有评价称,这部戏让越剧有了题材的突破和精神内涵上的拓展,开始了从一个地方戏曲到更大剧种的突围。
虽然语不惊人死不休的郭小男说“创新、创新再创新,谁不创新谁就死”,要最大限度地把各个年龄段的人吸引到越剧剧场中来,但他的每一出戏都没有完全脱离越剧本身的底色。
7月3日晚,他在上海大剧院举办了一场讲座,他发现,到场的听众中以老年观众居多,“他们是冲着越剧来的,冲着小百花来的,这个情缘不能伤害。”所以,在《二泉映月》里,他设计了董催弟的角色。只是,在传统越剧里,这个女子也许是个书生日思夜想的女孩子,而在阿炳的生命里,董催弟不仅是一个爱人,还是知己、是母亲,一个凝聚了多重身份意义的人。

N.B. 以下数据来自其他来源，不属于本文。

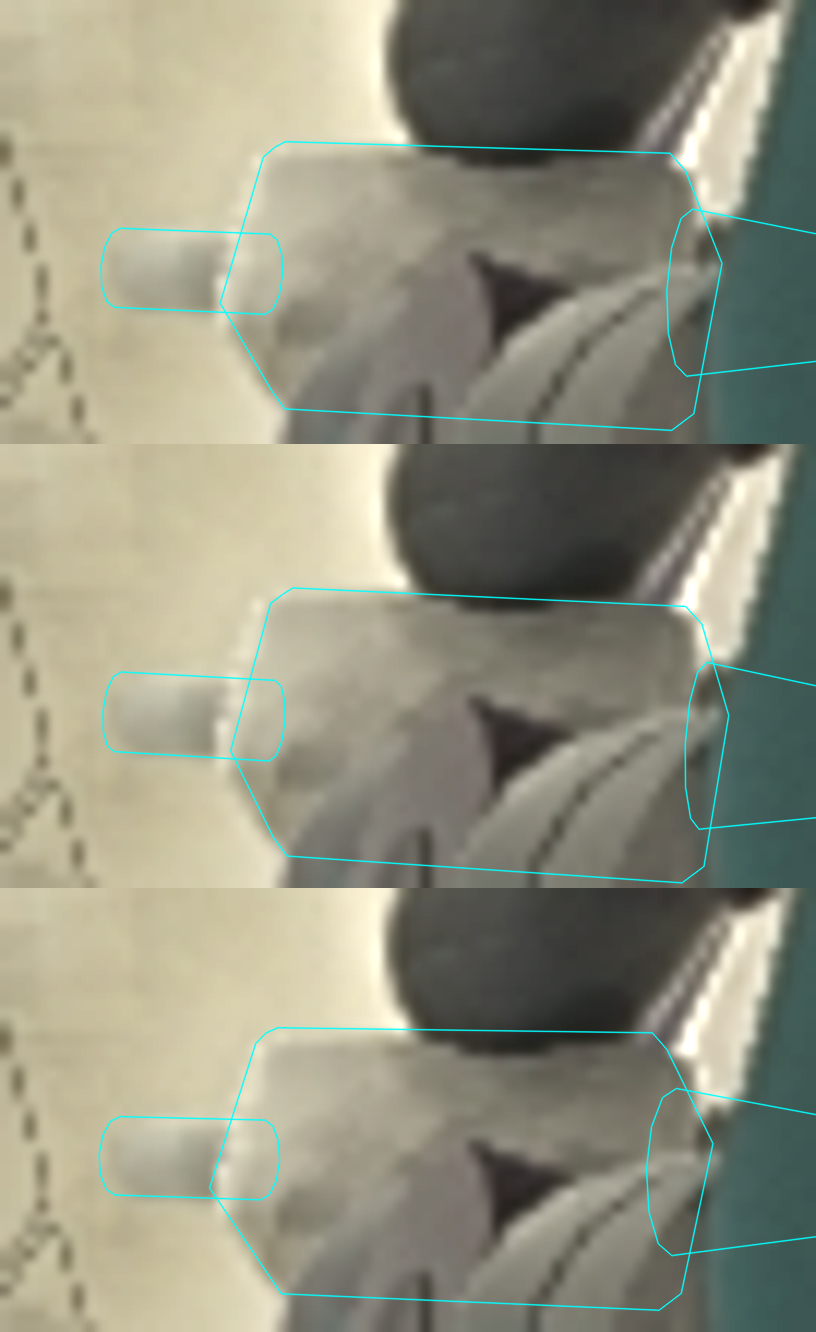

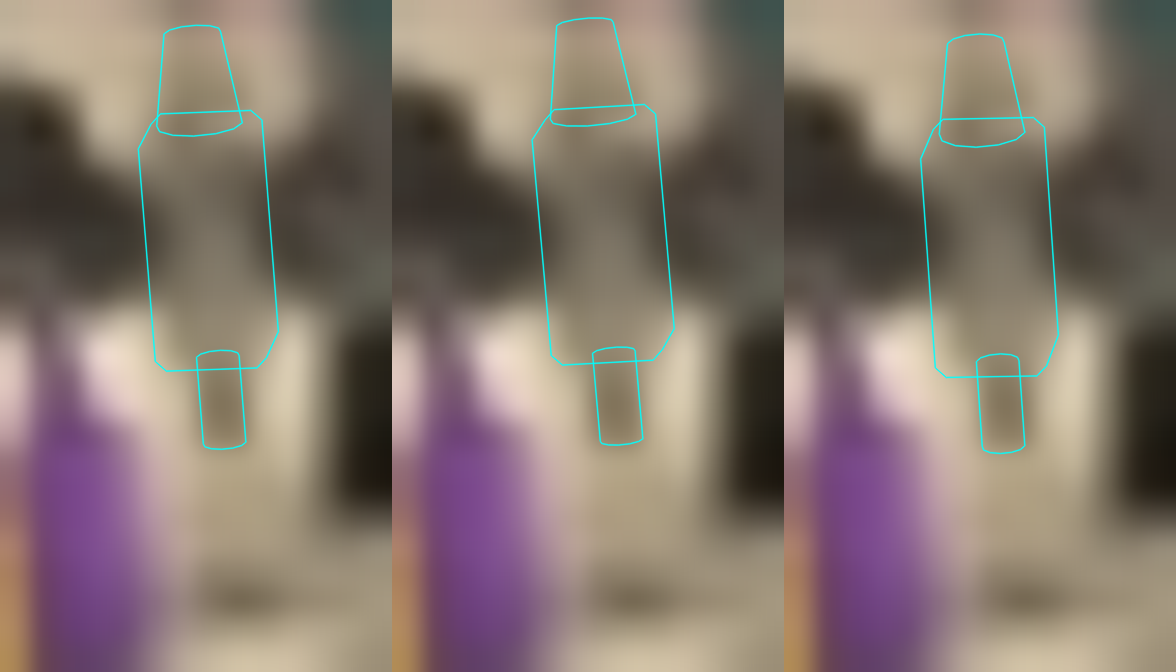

“在剧中,观众会看到这样的场面,董催弟抱着二胡在前面走,阿炳牵着她的衣角在后面跟着,盲人棍在地面上‘笃笃笃’地点,他们长长的背影投在舞台上,诗化中的凄美,特别感人。这当中,既有越剧本身的儿女情长,更有人性的悲悯。”
“用一种新的戏剧观念引领观众”
讲郭小男,总脱不开茅威涛,这对夫妻1994年相识,20年相伴相知。“他与我,那就好比没有共产党就没有新中国”——茅威涛常常如此玩笑而又如此认真地形容自己与郭小男的关系。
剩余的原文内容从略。